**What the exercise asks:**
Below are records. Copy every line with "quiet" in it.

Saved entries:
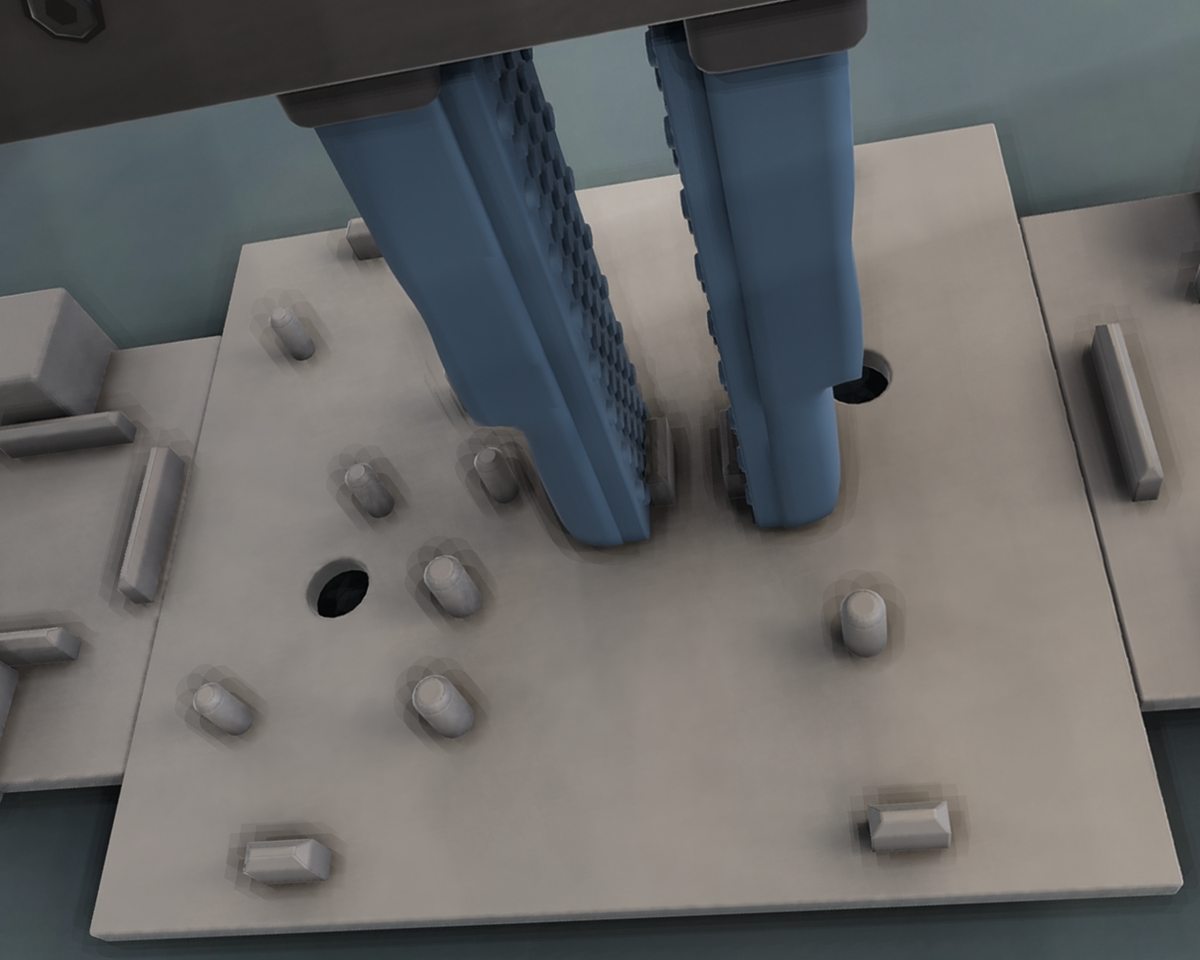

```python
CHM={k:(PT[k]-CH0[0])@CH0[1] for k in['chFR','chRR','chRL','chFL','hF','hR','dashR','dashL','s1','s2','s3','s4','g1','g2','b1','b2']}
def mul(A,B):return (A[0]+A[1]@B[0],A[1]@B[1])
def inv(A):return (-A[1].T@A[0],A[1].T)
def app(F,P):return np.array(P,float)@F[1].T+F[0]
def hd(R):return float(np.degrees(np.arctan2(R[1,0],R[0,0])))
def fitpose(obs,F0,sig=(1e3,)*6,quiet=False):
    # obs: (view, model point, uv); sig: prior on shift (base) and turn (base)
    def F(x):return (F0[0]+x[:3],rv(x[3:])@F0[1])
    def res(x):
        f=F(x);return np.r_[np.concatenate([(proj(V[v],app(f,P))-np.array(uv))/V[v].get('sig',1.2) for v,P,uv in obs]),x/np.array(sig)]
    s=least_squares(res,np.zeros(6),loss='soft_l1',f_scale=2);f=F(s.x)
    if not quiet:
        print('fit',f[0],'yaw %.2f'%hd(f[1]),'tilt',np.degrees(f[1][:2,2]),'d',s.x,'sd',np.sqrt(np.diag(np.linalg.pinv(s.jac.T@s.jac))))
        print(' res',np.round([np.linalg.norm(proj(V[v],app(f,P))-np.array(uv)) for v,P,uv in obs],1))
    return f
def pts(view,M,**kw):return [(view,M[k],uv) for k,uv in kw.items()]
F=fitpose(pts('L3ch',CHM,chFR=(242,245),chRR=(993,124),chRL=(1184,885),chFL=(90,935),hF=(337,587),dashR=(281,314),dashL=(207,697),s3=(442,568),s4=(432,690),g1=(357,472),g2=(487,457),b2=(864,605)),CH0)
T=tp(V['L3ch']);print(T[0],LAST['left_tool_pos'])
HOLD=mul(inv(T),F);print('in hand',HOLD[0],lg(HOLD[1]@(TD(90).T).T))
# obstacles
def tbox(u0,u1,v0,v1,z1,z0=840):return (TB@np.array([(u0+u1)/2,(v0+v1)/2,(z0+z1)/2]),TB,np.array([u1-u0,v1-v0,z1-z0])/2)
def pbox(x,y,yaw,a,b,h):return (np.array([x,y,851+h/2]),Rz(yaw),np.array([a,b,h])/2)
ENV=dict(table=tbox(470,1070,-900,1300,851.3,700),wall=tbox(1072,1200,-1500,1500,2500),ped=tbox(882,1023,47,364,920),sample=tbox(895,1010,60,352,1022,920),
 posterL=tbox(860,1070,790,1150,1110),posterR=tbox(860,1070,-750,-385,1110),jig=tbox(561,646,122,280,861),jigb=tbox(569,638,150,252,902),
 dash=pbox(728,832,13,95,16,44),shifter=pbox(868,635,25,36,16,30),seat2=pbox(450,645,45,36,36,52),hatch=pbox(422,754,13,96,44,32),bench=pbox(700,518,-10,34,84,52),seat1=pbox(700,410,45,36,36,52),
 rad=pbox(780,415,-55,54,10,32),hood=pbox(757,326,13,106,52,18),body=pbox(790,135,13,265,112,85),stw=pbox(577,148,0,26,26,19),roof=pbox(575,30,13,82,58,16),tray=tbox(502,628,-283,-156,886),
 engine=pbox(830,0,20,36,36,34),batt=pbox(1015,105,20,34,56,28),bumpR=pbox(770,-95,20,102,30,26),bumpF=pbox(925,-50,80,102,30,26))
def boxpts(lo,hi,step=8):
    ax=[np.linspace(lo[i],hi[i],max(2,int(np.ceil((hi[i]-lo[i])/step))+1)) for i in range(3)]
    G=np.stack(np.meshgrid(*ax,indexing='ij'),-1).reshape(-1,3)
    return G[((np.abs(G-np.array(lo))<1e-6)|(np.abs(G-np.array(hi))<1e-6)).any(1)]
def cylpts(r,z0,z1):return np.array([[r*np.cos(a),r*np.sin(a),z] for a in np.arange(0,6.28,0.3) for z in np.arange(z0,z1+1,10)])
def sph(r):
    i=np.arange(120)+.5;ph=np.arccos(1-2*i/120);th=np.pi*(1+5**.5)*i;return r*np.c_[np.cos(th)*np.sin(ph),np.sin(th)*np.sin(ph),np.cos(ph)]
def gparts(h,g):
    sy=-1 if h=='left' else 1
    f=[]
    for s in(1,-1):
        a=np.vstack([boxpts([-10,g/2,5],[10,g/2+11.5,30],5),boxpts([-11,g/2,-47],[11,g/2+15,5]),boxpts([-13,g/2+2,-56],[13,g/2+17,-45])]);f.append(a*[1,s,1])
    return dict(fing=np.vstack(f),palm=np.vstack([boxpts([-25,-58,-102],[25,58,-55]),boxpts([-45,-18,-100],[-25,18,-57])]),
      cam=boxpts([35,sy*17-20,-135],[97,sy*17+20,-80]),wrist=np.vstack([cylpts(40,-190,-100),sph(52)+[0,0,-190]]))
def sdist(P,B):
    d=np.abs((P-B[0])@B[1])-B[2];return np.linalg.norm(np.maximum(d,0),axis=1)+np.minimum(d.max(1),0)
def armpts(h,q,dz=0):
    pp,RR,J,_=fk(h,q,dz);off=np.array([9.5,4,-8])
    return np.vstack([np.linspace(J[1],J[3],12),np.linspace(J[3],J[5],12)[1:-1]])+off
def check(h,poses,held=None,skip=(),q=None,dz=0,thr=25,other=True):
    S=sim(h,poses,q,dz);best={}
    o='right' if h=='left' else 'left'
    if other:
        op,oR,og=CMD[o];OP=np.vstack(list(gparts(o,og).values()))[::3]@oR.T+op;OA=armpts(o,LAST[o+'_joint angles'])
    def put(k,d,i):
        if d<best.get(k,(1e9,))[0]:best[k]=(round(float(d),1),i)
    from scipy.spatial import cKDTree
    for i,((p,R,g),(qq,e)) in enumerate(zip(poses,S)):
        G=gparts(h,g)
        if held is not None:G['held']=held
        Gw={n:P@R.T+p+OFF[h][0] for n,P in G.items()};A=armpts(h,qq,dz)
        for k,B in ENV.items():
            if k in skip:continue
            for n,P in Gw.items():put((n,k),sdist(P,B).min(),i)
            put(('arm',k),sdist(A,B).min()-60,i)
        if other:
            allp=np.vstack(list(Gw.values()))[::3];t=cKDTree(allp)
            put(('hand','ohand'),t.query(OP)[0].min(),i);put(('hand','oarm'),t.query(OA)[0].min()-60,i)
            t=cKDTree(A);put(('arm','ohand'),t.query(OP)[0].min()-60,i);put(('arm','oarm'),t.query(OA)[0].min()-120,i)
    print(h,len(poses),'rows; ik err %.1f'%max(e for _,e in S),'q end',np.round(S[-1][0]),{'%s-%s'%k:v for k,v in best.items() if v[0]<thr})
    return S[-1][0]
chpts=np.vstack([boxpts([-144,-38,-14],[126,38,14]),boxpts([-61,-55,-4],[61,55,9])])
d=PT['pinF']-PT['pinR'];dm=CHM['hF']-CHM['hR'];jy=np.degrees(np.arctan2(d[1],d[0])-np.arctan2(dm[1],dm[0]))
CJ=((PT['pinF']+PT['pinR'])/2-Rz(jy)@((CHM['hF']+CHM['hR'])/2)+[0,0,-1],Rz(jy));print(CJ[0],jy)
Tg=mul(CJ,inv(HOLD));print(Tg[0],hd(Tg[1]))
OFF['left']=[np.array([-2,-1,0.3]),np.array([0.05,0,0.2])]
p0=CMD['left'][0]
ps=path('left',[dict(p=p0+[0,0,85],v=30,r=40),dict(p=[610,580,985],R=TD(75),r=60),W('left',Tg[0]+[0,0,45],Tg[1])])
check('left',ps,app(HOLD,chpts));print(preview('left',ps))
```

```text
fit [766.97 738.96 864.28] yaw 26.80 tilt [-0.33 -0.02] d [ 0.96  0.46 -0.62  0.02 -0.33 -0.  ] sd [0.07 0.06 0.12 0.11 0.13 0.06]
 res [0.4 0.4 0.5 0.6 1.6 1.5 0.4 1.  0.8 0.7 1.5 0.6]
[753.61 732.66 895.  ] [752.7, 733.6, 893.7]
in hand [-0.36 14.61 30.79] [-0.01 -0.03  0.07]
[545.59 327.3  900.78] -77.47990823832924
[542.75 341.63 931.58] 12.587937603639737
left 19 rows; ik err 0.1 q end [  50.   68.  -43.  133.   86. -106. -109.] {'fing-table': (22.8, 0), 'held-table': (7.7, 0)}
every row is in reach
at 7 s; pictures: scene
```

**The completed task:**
def fitpose(obs,F0,sig=(1e3,)*6,quiet=False):
    if not quiet:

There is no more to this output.